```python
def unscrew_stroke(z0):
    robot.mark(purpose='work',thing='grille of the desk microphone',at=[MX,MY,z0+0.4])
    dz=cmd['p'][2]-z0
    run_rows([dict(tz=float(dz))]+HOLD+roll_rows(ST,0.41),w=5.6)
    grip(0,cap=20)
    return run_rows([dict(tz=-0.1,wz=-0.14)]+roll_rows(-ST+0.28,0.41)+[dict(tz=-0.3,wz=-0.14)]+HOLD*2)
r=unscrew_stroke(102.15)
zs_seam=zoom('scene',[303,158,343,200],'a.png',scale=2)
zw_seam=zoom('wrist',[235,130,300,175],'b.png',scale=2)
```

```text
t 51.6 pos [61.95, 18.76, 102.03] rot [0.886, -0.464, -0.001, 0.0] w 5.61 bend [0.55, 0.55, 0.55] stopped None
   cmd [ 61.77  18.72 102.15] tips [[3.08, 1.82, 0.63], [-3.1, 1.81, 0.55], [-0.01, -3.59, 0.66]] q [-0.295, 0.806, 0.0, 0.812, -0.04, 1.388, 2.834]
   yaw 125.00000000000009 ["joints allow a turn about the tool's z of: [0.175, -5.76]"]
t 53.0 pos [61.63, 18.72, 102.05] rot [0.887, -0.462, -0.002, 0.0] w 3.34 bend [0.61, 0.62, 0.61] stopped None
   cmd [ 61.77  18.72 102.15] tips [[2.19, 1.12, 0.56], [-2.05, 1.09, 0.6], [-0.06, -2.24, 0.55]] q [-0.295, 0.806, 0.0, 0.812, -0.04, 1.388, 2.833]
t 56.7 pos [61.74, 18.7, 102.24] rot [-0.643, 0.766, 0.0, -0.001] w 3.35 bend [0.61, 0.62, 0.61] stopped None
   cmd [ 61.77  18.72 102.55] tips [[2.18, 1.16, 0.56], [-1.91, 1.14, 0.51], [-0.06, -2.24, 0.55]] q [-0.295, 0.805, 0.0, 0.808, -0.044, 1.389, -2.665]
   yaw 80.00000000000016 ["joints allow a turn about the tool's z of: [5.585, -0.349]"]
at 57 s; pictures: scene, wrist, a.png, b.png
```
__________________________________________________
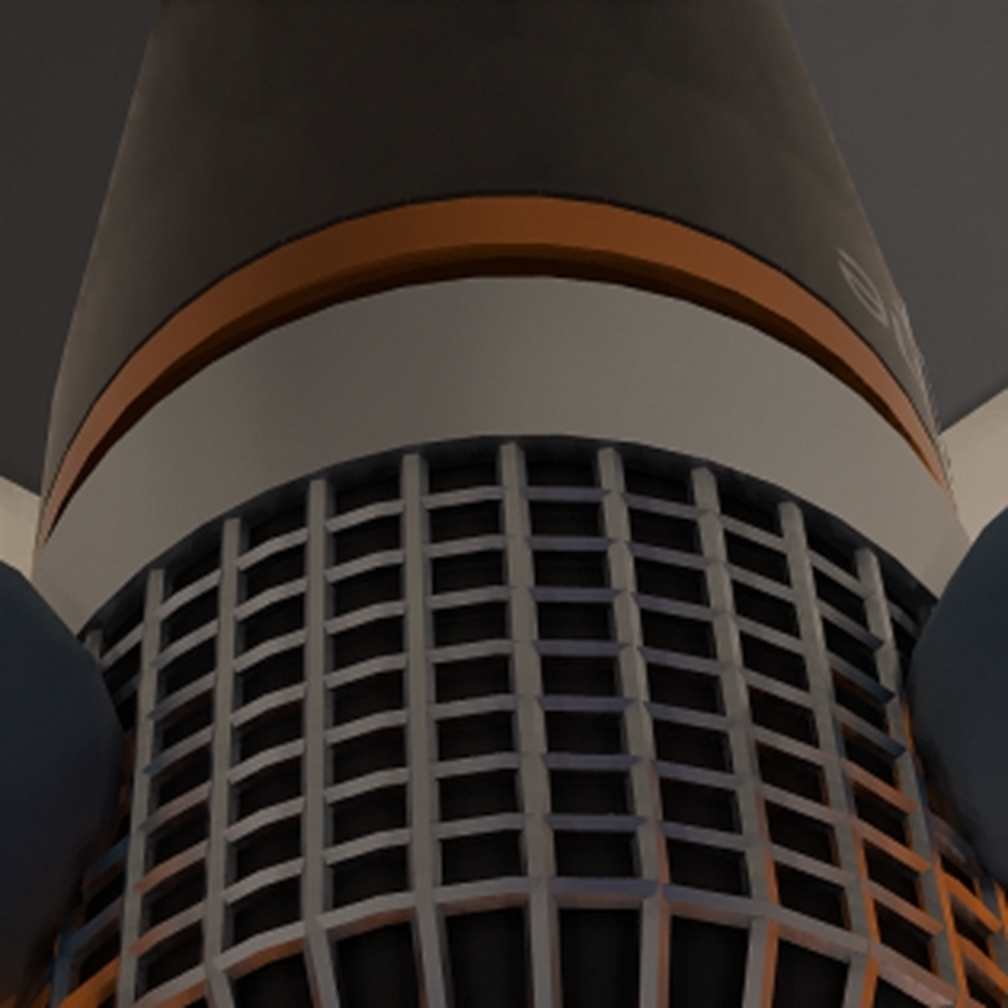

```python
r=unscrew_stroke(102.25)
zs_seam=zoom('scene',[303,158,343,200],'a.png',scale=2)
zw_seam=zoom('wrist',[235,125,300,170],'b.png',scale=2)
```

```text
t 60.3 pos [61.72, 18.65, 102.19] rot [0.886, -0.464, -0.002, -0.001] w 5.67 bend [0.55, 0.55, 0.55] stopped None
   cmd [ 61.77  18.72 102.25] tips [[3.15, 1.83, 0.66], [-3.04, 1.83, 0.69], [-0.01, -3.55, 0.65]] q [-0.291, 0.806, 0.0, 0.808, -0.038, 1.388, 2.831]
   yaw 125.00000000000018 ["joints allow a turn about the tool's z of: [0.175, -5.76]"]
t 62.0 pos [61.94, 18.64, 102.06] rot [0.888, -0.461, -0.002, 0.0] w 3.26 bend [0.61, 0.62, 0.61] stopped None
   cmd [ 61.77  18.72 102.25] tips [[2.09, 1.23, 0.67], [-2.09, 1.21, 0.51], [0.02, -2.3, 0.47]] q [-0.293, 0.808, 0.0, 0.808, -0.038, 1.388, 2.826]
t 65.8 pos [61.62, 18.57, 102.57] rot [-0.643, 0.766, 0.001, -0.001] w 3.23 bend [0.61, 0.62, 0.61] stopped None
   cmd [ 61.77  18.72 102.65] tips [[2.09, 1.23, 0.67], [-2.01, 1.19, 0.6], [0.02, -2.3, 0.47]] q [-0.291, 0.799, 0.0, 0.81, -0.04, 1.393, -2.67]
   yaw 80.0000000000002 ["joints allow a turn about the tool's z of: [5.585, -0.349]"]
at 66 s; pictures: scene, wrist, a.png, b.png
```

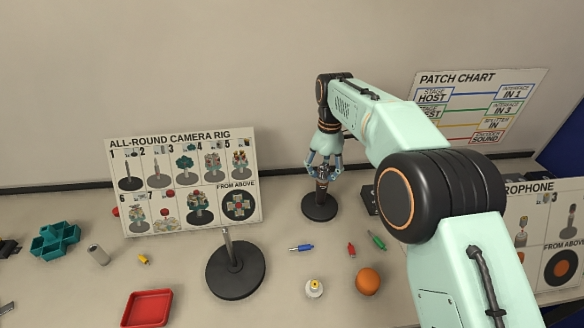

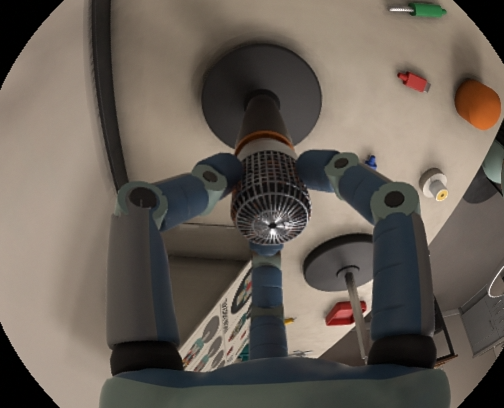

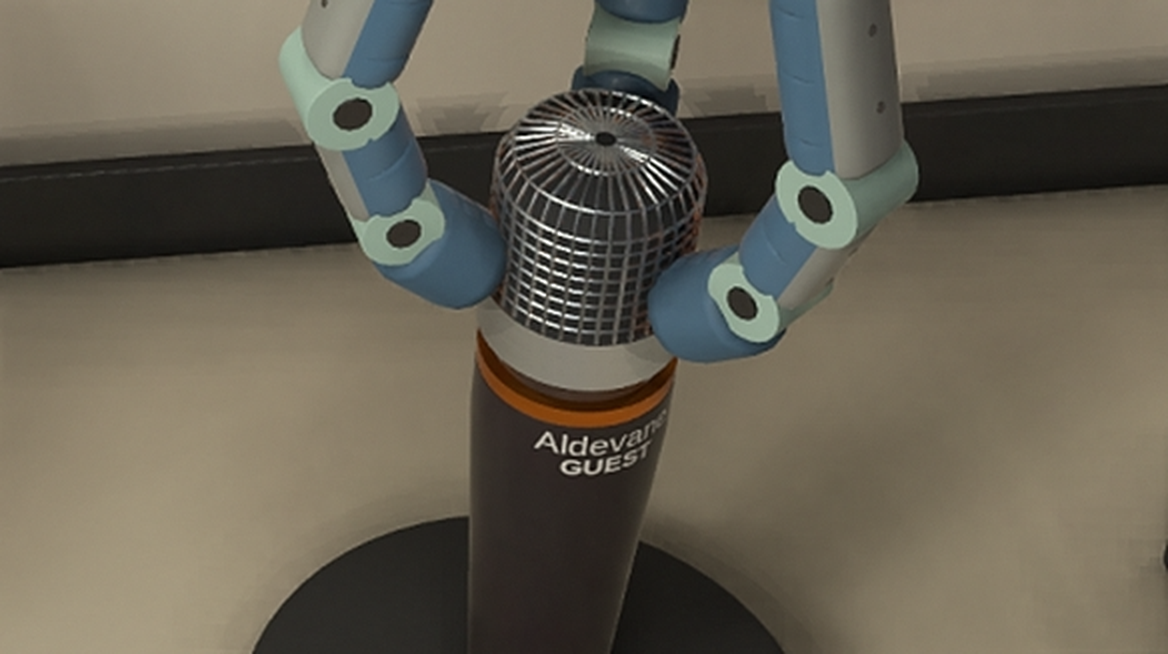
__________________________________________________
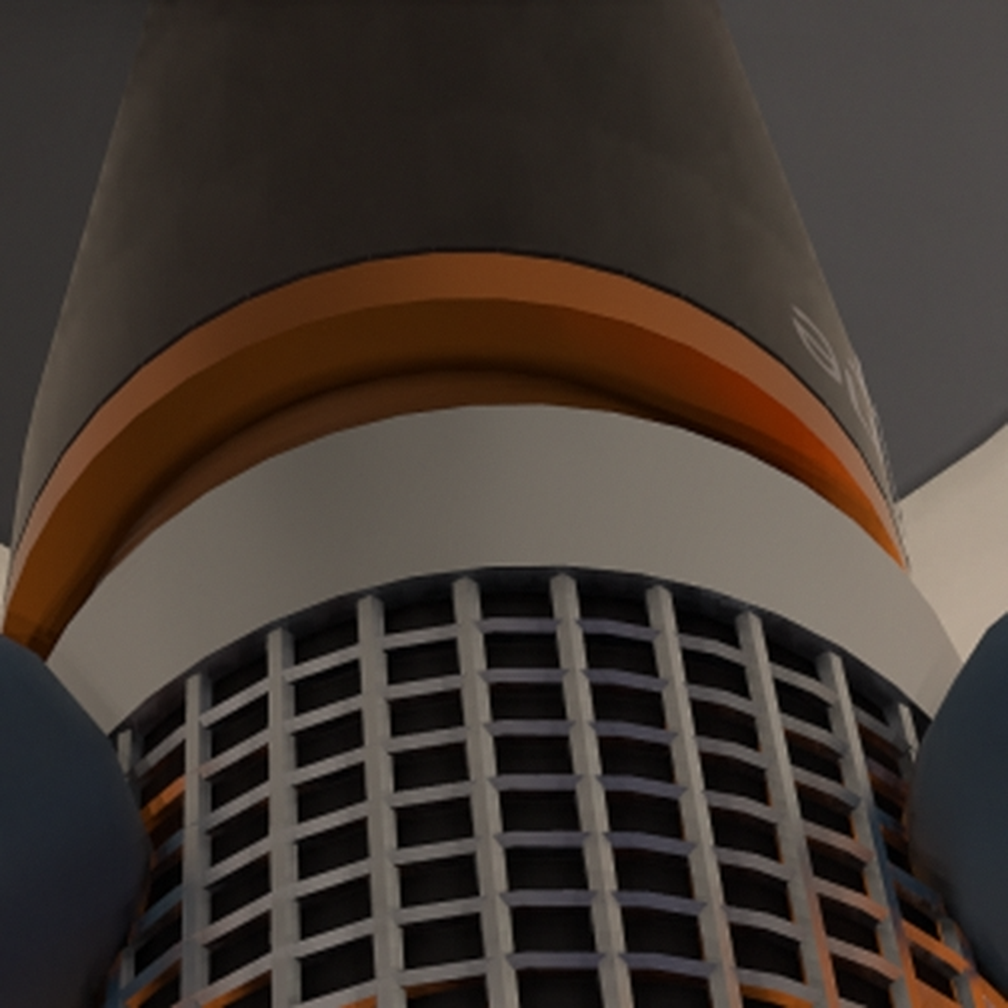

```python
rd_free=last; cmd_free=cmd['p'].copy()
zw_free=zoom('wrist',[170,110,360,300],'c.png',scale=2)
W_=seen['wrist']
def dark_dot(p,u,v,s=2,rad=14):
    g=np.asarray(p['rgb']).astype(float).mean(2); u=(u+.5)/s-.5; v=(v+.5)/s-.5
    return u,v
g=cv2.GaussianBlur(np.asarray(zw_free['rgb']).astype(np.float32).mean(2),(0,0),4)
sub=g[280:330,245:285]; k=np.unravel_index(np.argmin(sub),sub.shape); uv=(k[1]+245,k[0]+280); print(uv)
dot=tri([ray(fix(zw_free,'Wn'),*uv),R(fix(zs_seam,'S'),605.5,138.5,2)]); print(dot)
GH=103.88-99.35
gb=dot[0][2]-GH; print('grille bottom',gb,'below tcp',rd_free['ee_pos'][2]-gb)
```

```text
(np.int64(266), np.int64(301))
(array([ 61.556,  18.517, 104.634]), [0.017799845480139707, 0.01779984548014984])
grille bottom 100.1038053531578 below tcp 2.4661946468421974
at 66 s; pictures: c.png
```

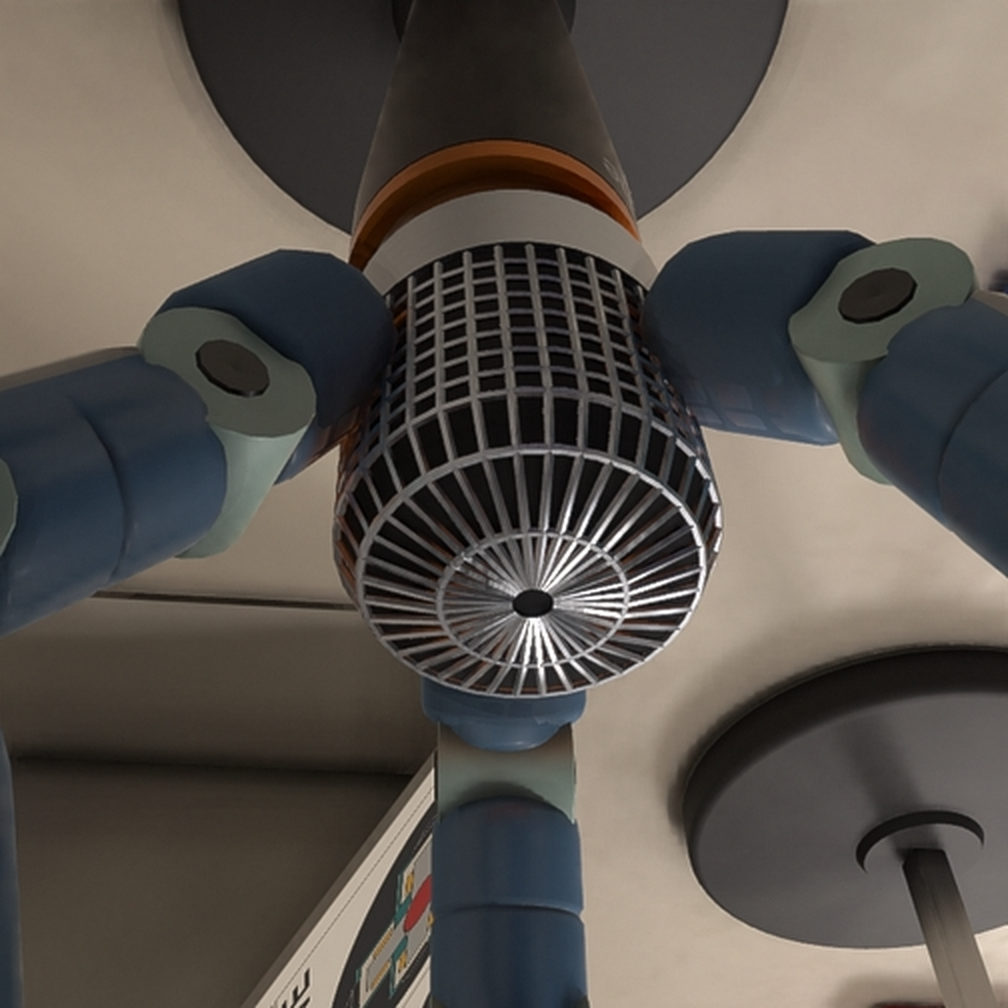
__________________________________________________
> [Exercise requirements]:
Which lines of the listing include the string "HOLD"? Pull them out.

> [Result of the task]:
    run_rows([dict(tz=float(dz))]+HOLD+roll_rows(ST,0.41),w=5.6)
    return run_rows([dict(tz=-0.1,wz=-0.14)]+roll_rows(-ST+0.28,0.41)+[dict(tz=-0.3,wz=-0.14)]+HOLD*2)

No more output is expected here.